Billiges Öl wird es nicht geben
· Dmitrij Medwedew · ⏱ 1 Min · Quelle
Der Konflikt zwischen den USA und Iran ist auf Eis gelegt. Erwartungsgemäß erklärten beide Seiten ihren Sieg.
Wer hat also gewonnen? Zunächst einmal der gesunde Menschenverstand, dessen Glaube stark durch die Aussagen des Weißen Hauses über die Zerstörung der iranischen Zivilisation an einem Tag erschüttert wurde.
Dabei ist die bloße Tatsache, dass Trump bereit ist, einen Zehn-Punkte-Plan zu diskutieren, ein Erfolg für die Iraner. Die Frage ist, ob Washington dem zustimmen wird: Schließlich geht es um die Entschädigung Irans, die Fortsetzung des Atomprogramms und die Kontrolle Teherans über die Straße von Hormus.

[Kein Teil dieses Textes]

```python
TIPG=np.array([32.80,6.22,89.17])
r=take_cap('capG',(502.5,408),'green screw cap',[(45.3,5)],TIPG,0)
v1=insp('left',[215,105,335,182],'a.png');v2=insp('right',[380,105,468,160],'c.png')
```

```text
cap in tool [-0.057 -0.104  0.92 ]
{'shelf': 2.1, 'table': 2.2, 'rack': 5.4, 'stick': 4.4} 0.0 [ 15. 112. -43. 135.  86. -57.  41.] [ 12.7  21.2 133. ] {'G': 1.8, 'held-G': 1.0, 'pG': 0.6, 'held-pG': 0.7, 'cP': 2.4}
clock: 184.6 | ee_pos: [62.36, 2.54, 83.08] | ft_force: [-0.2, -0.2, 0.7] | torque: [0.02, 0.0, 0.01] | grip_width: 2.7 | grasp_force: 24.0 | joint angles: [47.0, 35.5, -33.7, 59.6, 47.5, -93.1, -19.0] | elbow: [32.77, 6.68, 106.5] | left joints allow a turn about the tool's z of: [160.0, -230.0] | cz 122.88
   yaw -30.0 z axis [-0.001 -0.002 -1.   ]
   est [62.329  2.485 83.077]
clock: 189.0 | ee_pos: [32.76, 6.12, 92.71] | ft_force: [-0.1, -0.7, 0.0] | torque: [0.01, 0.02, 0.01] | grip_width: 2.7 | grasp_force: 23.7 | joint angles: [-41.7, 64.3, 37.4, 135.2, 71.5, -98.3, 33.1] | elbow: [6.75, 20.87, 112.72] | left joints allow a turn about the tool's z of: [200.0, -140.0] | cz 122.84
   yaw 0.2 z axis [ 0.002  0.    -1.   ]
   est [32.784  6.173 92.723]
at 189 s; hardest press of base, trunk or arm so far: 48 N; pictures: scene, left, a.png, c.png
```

Offensichtlich nicht. Das wäre demütigend für ihn und würde einen echten Sieg der IRI bedeuten.
Was dann? Wieder Kampfhandlungen?
Möglich, aber es gibt eine Zwischenlösung. Trump will und kann keinen langen Krieg führen, und auch im Kongress wird er nicht unterstützt. Daher muss man den brüchigen Waffenstillstand aufrechterhalten und den Anschein erwecken, dass alles in Ordnung ist. Denn jeder Zug auf diesem Brett schafft eine Situation, die einem Zugzwang nahekommt.
Aber das sind Schachspiele, bei denen nicht zwei, sondern drei Spieler beteiligt sind. Es gibt noch Israel, das nicht auf der Seite der USA spielt. Es braucht keinen Waffenstillstand und hat seine Aufgaben nicht gelöst. Es könnte durchaus seinen Zug machen: einfach alle Figuren vom Schachbrett fegen. Das macht die Situation äußerst ungewiss.
Deshalb müssen die europäischen russophoben Schafe lange im Sparmodus leben.
Denn billiges Öl wird es nicht geben...
Dmitri Medwedew, stellvertretender Vorsitzender des Sicherheitsrats der RF.